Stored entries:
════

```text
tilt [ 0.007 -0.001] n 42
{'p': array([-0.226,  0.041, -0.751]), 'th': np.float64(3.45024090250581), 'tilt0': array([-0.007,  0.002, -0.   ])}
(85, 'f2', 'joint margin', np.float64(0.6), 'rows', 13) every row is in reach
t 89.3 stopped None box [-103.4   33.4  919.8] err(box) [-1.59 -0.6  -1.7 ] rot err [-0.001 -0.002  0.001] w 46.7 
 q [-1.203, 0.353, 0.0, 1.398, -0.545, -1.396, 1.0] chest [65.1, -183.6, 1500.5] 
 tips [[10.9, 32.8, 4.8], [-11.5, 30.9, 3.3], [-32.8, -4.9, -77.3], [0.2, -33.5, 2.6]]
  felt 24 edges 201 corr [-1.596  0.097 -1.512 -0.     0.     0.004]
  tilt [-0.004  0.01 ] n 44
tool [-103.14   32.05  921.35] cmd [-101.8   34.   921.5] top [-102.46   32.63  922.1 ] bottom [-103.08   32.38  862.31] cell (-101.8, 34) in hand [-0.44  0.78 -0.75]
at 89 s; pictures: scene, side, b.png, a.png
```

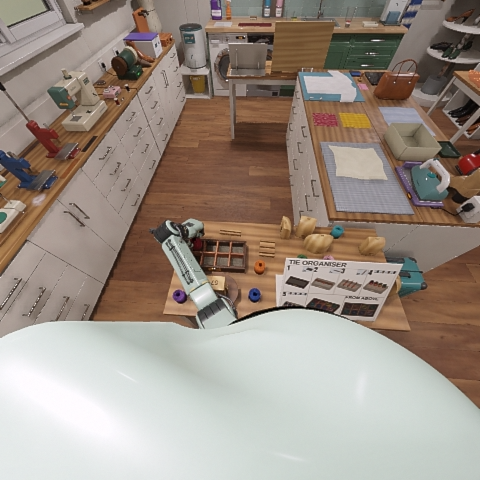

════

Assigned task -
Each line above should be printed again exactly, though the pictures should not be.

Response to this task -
```text
tilt [ 0.007 -0.001] n 42
{'p': array([-0.226,  0.041, -0.751]), 'th': np.float64(3.45024090250581), 'tilt0': array([-0.007,  0.002, -0.   ])}
(85, 'f2', 'joint margin', np.float64(0.6), 'rows', 13) every row is in reach
t 89.3 stopped None box [-103.4   33.4  919.8] err(box) [-1.59 -0.6  -1.7 ] rot err [-0.001 -0.002  0.001] w 46.7 
 q [-1.203, 0.353, 0.0, 1.398, -0.545, -1.396, 1.0] chest [65.1, -183.6, 1500.5] 
 tips [[10.9, 32.8, 4.8], [-11.5, 30.9, 3.3], [-32.8, -4.9, -77.3], [0.2, -33.5, 2.6]]
  felt 24 edges 201 corr [-1.596  0.097 -1.512 -0.     0.     0.004]
  tilt [-0.004  0.01 ] n 44
tool [-103.14   32.05  921.35] cmd [-101.8   34.   921.5] top [-102.46   32.63  922.1 ] bottom [-103.08   32.38  862.31] cell (-101.8, 34) in hand [-0.44  0.78 -0.75]
at 89 s; pictures: scene, side, b.png, a.png
```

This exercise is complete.